To this former cop, however, daring to "talk back" to a police officer who has overstepped his bounds is a recipe for abuse that the target of State interest deserves. After all, in the "real" world, some people (who are "in charge" of other people) will "get you" if you anger them, so if you do tick off a cop, then too bad for you, idiot. Besides, he informed me, police would never hassle someone unless that person had done something to rile the cop. (Like stand up for one's rights? Verbally complain about abusive behavior? Dare to forget one's "place" in the order of things? Walk down the sidewalk minding one's own business? Sleep in one's own home during a misdirected drug raid?)
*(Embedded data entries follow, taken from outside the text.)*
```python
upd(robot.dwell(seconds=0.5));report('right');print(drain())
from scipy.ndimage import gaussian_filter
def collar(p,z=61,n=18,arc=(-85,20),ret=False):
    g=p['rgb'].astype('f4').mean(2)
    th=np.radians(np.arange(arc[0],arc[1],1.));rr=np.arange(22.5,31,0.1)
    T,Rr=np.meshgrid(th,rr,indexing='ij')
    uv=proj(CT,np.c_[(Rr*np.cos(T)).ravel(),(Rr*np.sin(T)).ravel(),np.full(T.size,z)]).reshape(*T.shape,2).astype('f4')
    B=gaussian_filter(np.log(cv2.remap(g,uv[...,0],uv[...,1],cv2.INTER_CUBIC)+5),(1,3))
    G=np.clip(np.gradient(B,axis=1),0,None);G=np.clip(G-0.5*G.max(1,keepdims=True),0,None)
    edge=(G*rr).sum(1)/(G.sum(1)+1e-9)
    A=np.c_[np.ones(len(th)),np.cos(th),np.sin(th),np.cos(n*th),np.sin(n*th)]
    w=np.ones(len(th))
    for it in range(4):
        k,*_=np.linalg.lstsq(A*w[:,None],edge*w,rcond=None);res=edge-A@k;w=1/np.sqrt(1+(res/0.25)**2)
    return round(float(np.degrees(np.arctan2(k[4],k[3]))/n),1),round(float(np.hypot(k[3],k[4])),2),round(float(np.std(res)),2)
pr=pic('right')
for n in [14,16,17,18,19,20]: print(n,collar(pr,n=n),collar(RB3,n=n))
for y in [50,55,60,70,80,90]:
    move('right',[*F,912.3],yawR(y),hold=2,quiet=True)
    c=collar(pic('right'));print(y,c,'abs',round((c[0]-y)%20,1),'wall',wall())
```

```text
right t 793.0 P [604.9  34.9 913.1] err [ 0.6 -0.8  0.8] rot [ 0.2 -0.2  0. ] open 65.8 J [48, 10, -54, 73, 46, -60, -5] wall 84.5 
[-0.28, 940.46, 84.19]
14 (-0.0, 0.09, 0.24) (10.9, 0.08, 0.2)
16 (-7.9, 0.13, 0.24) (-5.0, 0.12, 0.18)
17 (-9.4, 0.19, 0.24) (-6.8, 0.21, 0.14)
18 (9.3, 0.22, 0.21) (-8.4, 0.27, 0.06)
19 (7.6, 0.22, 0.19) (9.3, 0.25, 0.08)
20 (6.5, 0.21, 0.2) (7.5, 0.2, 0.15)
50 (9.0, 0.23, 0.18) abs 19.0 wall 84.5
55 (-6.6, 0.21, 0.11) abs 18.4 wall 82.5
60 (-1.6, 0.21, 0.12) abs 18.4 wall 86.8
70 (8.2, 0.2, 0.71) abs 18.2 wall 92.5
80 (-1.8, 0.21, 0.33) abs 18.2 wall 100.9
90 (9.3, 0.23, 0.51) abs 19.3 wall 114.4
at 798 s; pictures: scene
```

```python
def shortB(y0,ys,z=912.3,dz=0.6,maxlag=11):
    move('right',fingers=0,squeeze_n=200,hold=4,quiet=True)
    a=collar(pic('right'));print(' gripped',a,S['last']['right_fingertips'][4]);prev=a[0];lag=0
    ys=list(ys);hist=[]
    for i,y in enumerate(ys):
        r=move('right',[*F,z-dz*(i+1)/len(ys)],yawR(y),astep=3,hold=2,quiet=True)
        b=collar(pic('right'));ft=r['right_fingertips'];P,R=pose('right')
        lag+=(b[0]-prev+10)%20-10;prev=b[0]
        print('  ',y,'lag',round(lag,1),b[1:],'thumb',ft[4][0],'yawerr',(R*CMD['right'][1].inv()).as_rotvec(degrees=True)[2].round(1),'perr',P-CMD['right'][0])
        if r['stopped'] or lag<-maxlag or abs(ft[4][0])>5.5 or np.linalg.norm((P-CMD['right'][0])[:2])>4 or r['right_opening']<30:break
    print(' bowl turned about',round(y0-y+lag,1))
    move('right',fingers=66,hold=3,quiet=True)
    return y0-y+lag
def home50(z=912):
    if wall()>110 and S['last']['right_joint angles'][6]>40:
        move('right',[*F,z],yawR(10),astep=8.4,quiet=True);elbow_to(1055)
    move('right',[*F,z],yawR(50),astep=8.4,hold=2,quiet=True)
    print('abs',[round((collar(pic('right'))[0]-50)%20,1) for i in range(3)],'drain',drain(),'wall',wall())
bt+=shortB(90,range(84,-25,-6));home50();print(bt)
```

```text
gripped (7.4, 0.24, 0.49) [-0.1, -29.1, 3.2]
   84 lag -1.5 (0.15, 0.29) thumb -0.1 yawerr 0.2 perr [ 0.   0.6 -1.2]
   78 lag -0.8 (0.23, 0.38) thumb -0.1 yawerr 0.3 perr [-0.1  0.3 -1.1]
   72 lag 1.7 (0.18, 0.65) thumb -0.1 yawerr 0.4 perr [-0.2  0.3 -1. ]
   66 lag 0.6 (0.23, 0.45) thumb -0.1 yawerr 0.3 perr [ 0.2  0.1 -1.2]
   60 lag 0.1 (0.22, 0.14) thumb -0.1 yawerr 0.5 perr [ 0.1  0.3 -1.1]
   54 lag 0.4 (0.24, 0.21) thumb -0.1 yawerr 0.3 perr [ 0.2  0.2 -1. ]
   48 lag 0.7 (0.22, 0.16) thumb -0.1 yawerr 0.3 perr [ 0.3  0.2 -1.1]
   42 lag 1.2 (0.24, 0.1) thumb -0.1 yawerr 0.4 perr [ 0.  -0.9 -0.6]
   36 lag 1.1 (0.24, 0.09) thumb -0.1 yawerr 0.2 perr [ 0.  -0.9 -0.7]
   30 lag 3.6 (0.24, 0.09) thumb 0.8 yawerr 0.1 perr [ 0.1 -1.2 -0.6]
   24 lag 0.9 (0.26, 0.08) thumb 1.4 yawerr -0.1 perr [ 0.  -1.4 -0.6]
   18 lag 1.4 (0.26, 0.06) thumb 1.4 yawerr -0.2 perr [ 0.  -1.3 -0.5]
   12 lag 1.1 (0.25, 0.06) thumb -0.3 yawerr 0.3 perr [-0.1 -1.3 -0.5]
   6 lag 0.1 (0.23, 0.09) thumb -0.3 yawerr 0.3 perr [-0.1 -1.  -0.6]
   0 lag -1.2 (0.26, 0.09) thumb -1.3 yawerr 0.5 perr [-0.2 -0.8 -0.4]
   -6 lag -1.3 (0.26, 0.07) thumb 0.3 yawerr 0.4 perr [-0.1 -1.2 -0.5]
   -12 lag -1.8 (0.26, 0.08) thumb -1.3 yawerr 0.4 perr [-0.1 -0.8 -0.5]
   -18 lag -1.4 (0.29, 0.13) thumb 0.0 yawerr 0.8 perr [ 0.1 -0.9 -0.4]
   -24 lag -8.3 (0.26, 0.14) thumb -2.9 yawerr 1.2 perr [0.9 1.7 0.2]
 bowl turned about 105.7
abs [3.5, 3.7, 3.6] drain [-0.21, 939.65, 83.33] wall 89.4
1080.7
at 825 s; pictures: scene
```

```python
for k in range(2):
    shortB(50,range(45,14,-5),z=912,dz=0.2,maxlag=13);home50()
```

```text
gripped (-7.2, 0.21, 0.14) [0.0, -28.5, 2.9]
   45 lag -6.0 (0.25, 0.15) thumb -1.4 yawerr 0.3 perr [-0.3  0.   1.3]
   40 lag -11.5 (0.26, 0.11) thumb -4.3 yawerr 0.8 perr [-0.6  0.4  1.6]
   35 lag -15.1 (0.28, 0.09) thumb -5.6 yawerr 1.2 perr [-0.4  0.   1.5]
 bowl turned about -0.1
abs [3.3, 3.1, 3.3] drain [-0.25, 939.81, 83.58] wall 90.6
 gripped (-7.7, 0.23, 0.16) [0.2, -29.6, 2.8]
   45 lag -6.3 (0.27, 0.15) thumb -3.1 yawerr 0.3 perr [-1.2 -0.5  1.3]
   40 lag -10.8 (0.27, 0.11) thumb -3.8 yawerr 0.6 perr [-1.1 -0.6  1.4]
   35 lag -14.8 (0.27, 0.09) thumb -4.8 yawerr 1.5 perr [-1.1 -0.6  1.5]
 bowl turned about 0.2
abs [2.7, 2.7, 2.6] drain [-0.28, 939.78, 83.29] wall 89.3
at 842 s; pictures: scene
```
But even acknowledging that there are jerks -- and many basically good people -- in uniform hardly means we are supposed to agree docilely with whatever any one of them wants and that we have no right to verbalize our displeasure. I can just hear the echoes of the self-righteous yet timid and passive Virginia burgesses tsk-tsking when Patrick Henry had the "idealistic" gall to declare that he wanted freedom or death and that the king could go hang. Luckily for us, not every American in the late Eighteenth Century clung to the kind of attitudes expressed by this ex-cop. If such arrogant, condescending beliefs had been prevalent among the colonial leaders, we would all still be colonists of England.
There is no necessary dichotomy between "idealism" (i.e., having and upholding principles) and the "real" world. Indeed, without the former, the latter would be an even more cramped, miserable, and dreary place than it now sometimes is. Only by standing up for what is right -- and for our rights -- is there any chance, at all, of improving life for ourselves, our neighbors, and our descendants. People who are willing to take significant risks to do so deserve our praise, not our censure or, worse, insolent ridicule. Such brave individuals are our only real hope for freedom.
And that's as real as it gets.
For the record: my brother-in-law was a chief of police for twenty years. His daughter and her husband are cops now. My personal relationship with police officers, however, does not change the fact that there are too many cops out there -- now, today -- willing to throw their weight around to intimidate innocent people who resent being hassled. (Consider the "crime" of driving while black.) And, unfortunately, I have little doubt that even my relatives would -- if ordered -- remove me from a sidewalk where I protested the president. Or march into my home and confiscate my weapons if guns were prohibited. Though some might think we have banished that hoary old excuse of "I was just following orders," it is painfully obvious that the number of police officers who would defend our rights by disobeying the directives of their superiors is vanishingly small.